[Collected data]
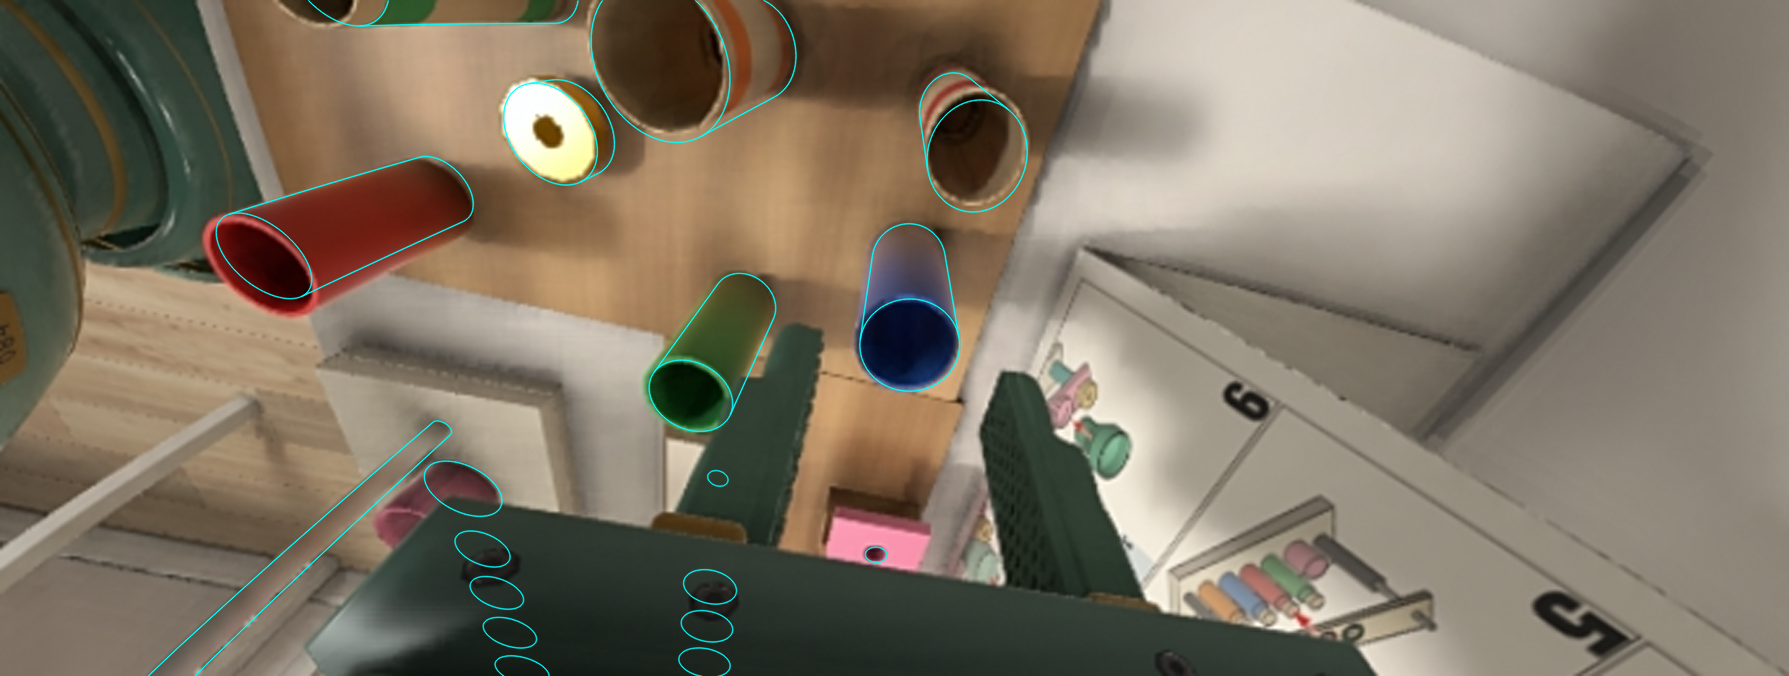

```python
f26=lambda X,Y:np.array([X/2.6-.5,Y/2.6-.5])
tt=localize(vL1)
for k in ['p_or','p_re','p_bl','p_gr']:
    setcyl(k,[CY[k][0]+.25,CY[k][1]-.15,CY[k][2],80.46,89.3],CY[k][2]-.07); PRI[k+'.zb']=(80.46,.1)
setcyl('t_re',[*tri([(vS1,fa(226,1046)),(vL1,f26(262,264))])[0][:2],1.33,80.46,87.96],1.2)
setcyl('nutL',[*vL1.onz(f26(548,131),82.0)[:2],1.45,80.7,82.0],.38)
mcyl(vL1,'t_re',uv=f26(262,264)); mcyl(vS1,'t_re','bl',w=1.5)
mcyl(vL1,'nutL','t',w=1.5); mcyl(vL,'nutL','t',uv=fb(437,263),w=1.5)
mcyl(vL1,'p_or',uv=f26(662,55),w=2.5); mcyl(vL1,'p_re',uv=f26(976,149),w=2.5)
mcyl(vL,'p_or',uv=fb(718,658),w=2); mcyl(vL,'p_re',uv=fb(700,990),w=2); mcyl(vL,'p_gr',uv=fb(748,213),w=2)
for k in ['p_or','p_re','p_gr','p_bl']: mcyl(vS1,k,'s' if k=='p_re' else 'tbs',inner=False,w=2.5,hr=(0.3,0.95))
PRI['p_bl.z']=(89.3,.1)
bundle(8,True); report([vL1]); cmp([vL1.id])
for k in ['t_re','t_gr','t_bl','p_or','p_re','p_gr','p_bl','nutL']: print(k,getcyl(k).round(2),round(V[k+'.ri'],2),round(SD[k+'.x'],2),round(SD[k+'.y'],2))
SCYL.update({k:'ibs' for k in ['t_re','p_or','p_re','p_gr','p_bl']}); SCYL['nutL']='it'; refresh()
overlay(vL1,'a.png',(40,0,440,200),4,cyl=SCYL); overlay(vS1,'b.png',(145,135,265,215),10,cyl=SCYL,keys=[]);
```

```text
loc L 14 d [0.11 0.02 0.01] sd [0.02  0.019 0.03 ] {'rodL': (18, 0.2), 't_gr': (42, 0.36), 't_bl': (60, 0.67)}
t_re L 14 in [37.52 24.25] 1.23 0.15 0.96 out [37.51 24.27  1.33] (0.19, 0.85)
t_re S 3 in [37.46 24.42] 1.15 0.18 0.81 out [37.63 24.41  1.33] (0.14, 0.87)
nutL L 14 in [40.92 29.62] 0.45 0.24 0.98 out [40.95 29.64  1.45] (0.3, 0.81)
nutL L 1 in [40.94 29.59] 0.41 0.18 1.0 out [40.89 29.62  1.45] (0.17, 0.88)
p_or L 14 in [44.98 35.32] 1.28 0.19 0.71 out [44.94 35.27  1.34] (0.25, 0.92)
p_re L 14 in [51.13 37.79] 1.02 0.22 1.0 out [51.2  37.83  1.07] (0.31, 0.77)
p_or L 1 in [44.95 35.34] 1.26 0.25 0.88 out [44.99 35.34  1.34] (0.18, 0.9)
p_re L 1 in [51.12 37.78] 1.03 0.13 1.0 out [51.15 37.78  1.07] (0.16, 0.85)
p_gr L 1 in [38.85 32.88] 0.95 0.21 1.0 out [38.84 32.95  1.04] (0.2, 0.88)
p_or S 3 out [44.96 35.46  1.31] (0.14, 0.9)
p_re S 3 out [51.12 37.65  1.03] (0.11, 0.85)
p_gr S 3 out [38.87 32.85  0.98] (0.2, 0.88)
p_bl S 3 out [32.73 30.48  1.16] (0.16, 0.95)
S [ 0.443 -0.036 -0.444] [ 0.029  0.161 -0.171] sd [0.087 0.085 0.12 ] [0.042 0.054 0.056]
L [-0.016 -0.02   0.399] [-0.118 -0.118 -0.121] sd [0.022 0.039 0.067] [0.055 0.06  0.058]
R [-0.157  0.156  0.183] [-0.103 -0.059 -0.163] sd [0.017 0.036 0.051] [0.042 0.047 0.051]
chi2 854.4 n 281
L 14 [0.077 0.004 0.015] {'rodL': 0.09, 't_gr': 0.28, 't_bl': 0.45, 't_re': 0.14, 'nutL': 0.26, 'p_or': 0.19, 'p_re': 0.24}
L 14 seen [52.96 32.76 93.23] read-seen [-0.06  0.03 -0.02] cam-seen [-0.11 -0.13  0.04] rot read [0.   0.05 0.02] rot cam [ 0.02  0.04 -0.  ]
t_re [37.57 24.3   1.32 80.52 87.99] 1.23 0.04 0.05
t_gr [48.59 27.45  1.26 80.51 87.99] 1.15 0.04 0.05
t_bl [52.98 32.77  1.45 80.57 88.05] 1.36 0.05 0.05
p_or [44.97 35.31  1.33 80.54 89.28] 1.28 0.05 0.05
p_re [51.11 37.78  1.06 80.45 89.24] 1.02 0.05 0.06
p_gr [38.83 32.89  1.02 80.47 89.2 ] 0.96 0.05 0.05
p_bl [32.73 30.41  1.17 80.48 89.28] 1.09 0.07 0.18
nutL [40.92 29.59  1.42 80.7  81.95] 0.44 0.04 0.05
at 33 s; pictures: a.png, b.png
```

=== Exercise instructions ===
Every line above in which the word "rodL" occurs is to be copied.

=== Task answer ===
loc L 14 d [0.11 0.02 0.01] sd [0.02  0.019 0.03 ] {'rodL': (18, 0.2), 't_gr': (42, 0.36), 't_bl': (60, 0.67)}
L 14 [0.077 0.004 0.015] {'rodL': 0.09, 't_gr': 0.28, 't_bl': 0.45, 't_re': 0.14, 'nutL': 0.26, 'p_or': 0.19, 'p_re': 0.24}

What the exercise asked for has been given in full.